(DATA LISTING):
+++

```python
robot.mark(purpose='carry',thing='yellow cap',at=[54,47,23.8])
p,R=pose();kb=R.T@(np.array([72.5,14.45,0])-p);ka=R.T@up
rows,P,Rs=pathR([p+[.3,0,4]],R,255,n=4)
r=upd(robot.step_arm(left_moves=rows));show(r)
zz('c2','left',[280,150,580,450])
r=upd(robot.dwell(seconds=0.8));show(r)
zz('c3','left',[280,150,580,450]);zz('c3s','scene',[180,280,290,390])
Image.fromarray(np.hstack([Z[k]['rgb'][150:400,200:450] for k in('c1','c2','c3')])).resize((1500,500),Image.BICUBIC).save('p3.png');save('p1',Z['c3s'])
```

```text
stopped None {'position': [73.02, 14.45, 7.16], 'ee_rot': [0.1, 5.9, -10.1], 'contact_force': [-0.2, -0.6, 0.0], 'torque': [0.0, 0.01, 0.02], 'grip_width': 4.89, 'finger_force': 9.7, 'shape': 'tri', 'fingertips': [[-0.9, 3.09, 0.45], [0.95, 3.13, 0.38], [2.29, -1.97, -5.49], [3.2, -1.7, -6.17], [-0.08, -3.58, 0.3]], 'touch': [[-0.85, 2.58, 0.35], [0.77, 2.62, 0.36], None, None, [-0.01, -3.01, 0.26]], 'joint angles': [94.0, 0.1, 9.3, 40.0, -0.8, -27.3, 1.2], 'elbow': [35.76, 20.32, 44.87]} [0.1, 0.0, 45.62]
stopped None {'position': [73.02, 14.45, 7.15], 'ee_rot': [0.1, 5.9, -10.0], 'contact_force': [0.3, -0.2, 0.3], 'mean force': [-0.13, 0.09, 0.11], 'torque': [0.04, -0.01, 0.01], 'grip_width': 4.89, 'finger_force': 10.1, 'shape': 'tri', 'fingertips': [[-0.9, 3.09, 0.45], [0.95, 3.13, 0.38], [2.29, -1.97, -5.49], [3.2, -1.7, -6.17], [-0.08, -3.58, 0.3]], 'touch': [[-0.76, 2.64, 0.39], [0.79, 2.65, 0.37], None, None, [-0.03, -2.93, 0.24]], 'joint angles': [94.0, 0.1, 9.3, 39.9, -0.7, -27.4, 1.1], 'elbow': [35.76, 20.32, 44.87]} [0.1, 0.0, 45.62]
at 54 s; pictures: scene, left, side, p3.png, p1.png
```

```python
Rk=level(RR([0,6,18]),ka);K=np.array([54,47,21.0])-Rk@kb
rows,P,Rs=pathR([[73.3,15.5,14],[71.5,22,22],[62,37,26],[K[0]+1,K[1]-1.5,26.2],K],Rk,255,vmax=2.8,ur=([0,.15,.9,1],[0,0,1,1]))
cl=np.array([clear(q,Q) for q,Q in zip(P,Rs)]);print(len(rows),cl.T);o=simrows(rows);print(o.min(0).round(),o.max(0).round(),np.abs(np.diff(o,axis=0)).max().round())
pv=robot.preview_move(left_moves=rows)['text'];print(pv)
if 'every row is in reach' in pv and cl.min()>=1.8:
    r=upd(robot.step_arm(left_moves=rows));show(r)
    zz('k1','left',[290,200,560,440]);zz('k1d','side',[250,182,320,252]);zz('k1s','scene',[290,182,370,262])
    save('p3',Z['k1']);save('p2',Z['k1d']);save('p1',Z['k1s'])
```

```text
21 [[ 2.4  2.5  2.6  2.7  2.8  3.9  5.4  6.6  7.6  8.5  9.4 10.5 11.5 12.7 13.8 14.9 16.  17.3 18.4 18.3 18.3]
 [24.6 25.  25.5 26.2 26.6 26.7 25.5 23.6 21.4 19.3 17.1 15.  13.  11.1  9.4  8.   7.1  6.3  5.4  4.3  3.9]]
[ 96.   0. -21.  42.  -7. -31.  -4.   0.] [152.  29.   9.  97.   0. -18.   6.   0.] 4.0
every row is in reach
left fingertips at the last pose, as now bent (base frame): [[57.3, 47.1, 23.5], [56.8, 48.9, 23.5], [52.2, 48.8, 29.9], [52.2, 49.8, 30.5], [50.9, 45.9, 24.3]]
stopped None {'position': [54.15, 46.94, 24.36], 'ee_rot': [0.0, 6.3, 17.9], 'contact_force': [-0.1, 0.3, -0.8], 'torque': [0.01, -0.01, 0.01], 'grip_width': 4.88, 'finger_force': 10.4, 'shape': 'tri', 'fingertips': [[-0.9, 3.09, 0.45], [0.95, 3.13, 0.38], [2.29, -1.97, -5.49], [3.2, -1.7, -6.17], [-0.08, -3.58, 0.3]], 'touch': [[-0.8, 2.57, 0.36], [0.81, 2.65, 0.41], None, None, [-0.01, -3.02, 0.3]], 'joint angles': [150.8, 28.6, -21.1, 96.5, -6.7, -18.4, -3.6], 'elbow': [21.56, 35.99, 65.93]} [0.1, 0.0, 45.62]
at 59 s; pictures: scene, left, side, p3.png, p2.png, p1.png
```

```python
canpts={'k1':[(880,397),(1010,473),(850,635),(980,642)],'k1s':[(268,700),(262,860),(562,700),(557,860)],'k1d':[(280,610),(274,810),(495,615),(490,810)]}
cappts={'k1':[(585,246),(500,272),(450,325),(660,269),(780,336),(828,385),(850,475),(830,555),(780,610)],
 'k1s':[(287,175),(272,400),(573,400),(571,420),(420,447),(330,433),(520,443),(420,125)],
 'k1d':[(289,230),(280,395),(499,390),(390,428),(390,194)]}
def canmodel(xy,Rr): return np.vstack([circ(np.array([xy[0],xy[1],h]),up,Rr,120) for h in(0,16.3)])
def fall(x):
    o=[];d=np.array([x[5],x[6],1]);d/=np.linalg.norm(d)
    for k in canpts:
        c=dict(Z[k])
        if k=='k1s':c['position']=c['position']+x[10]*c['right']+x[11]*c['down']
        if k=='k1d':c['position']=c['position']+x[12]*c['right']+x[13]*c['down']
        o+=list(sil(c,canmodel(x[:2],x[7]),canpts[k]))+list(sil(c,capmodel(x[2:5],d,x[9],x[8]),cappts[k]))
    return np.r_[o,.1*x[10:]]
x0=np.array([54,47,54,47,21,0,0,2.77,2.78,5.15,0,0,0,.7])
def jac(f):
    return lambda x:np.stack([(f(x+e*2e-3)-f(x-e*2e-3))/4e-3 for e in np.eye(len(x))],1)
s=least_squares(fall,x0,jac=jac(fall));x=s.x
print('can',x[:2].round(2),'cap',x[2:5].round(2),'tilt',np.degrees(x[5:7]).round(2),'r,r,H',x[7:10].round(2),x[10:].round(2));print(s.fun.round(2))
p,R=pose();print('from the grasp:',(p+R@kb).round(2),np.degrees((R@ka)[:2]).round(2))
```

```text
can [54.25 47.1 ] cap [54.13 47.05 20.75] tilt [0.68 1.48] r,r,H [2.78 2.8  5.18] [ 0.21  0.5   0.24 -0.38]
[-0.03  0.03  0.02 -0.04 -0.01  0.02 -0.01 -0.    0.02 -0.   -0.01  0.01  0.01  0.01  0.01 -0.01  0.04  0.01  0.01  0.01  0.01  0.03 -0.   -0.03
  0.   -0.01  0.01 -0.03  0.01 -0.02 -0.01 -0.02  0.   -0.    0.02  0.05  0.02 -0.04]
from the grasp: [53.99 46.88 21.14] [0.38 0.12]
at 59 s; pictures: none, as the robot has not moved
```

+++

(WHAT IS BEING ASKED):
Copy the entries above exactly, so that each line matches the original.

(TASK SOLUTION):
```python
robot.mark(purpose='carry',thing='yellow cap',at=[54,47,23.8])
p,R=pose();kb=R.T@(np.array([72.5,14.45,0])-p);ka=R.T@up
rows,P,Rs=pathR([p+[.3,0,4]],R,255,n=4)
r=upd(robot.step_arm(left_moves=rows));show(r)
zz('c2','left',[280,150,580,450])
r=upd(robot.dwell(seconds=0.8));show(r)
zz('c3','left',[280,150,580,450]);zz('c3s','scene',[180,280,290,390])
Image.fromarray(np.hstack([Z[k]['rgb'][150:400,200:450] for k in('c1','c2','c3')])).resize((1500,500),Image.BICUBIC).save('p3.png');save('p1',Z['c3s'])
```

```text
stopped None {'position': [73.02, 14.45, 7.16], 'ee_rot': [0.1, 5.9, -10.1], 'contact_force': [-0.2, -0.6, 0.0], 'torque': [0.0, 0.01, 0.02], 'grip_width': 4.89, 'finger_force': 9.7, 'shape': 'tri', 'fingertips': [[-0.9, 3.09, 0.45], [0.95, 3.13, 0.38], [2.29, -1.97, -5.49], [3.2, -1.7, -6.17], [-0.08, -3.58, 0.3]], 'touch': [[-0.85, 2.58, 0.35], [0.77, 2.62, 0.36], None, None, [-0.01, -3.01, 0.26]], 'joint angles': [94.0, 0.1, 9.3, 40.0, -0.8, -27.3, 1.2], 'elbow': [35.76, 20.32, 44.87]} [0.1, 0.0, 45.62]
stopped None {'position': [73.02, 14.45, 7.15], 'ee_rot': [0.1, 5.9, -10.0], 'contact_force': [0.3, -0.2, 0.3], 'mean force': [-0.13, 0.09, 0.11], 'torque': [0.04, -0.01, 0.01], 'grip_width': 4.89, 'finger_force': 10.1, 'shape': 'tri', 'fingertips': [[-0.9, 3.09, 0.45], [0.95, 3.13, 0.38], [2.29, -1.97, -5.49], [3.2, -1.7, -6.17], [-0.08, -3.58, 0.3]], 'touch': [[-0.76, 2.64, 0.39], [0.79, 2.65, 0.37], None, None, [-0.03, -2.93, 0.24]], 'joint angles': [94.0, 0.1, 9.3, 39.9, -0.7, -27.4, 1.1], 'elbow': [35.76, 20.32, 44.87]} [0.1, 0.0, 45.62]
at 54 s; pictures: scene, left, side, p3.png, p1.png
```

```python
Rk=level(RR([0,6,18]),ka);K=np.array([54,47,21.0])-Rk@kb
rows,P,Rs=pathR([[73.3,15.5,14],[71.5,22,22],[62,37,26],[K[0]+1,K[1]-1.5,26.2],K],Rk,255,vmax=2.8,ur=([0,.15,.9,1],[0,0,1,1]))
cl=np.array([clear(q,Q) for q,Q in zip(P,Rs)]);print(len(rows),cl.T);o=simrows(rows);print(o.min(0).round(),o.max(0).round(),np.abs(np.diff(o,axis=0)).max().round())
pv=robot.preview_move(left_moves=rows)['text'];print(pv)
if 'every row is in reach' in pv and cl.min()>=1.8:
    r=upd(robot.step_arm(left_moves=rows));show(r)
    zz('k1','left',[290,200,560,440]);zz('k1d','side',[250,182,320,252]);zz('k1s','scene',[290,182,370,262])
    save('p3',Z['k1']);save('p2',Z['k1d']);save('p1',Z['k1s'])
```

```text
21 [[ 2.4  2.5  2.6  2.7  2.8  3.9  5.4  6.6  7.6  8.5  9.4 10.5 11.5 12.7 13.8 14.9 16.  17.3 18.4 18.3 18.3]
 [24.6 25.  25.5 26.2 26.6 26.7 25.5 23.6 21.4 19.3 17.1 15.  13.  11.1  9.4  8.   7.1  6.3  5.4  4.3  3.9]]
[ 96.   0. -21.  42.  -7. -31.  -4.   0.] [152.  29.   9.  97.   0. -18.   6.   0.] 4.0
every row is in reach
left fingertips at the last pose, as now bent (base frame): [[57.3, 47.1, 23.5], [56.8, 48.9, 23.5], [52.2, 48.8, 29.9], [52.2, 49.8, 30.5], [50.9, 45.9, 24.3]]
stopped None {'position': [54.15, 46.94, 24.36], 'ee_rot': [0.0, 6.3, 17.9], 'contact_force': [-0.1, 0.3, -0.8], 'torque': [0.01, -0.01, 0.01], 'grip_width': 4.88, 'finger_force': 10.4, 'shape': 'tri', 'fingertips': [[-0.9, 3.09, 0.45], [0.95, 3.13, 0.38], [2.29, -1.97, -5.49], [3.2, -1.7, -6.17], [-0.08, -3.58, 0.3]], 'touch': [[-0.8, 2.57, 0.36], [0.81, 2.65, 0.41], None, None, [-0.01, -3.02, 0.3]], 'joint angles': [150.8, 28.6, -21.1, 96.5, -6.7, -18.4, -3.6], 'elbow': [21.56, 35.99, 65.93]} [0.1, 0.0, 45.62]
at 59 s; pictures: scene, left, side, p3.png, p2.png, p1.png
```

```python
canpts={'k1':[(880,397),(1010,473),(850,635),(980,642)],'k1s':[(268,700),(262,860),(562,700),(557,860)],'k1d':[(280,610),(274,810),(495,615),(490,810)]}
cappts={'k1':[(585,246),(500,272),(450,325),(660,269),(780,336),(828,385),(850,475),(830,555),(780,610)],
 'k1s':[(287,175),(272,400),(573,400),(571,420),(420,447),(330,433),(520,443),(420,125)],
 'k1d':[(289,230),(280,395),(499,390),(390,428),(390,194)]}
def canmodel(xy,Rr): return np.vstack([circ(np.array([xy[0],xy[1],h]),up,Rr,120) for h in(0,16.3)])
def fall(x):
    o=[];d=np.array([x[5],x[6],1]);d/=np.linalg.norm(d)
    for k in canpts:
        c=dict(Z[k])
        if k=='k1s':c['position']=c['position']+x[10]*c['right']+x[11]*c['down']
        if k=='k1d':c['position']=c['position']+x[12]*c['right']+x[13]*c['down']
        o+=list(sil(c,canmodel(x[:2],x[7]),canpts[k]))+list(sil(c,capmodel(x[2:5],d,x[9],x[8]),cappts[k]))
    return np.r_[o,.1*x[10:]]
x0=np.array([54,47,54,47,21,0,0,2.77,2.78,5.15,0,0,0,.7])
def jac(f):
    return lambda x:np.stack([(f(x+e*2e-3)-f(x-e*2e-3))/4e-3 for e in np.eye(len(x))],1)
s=least_squares(fall,x0,jac=jac(fall));x=s.x
print('can',x[:2].round(2),'cap',x[2:5].round(2),'tilt',np.degrees(x[5:7]).round(2),'r,r,H',x[7:10].round(2),x[10:].round(2));print(s.fun.round(2))
p,R=pose();print('from the grasp:',(p+R@kb).round(2),np.degrees((R@ka)[:2]).round(2))
```

```text
can [54.25 47.1 ] cap [54.13 47.05 20.75] tilt [0.68 1.48] r,r,H [2.78 2.8  5.18] [ 0.21  0.5   0.24 -0.38]
[-0.03  0.03  0.02 -0.04 -0.01  0.02 -0.01 -0.    0.02 -0.   -0.01  0.01  0.01  0.01  0.01 -0.01  0.04  0.01  0.01  0.01  0.01  0.03 -0.   -0.03
  0.   -0.01  0.01 -0.03  0.01 -0.02 -0.01 -0.02  0.   -0.    0.02  0.05  0.02 -0.04]
from the grasp: [53.99 46.88 21.14] [0.38 0.12]
at 59 s; pictures: none, as the robot has not moved
```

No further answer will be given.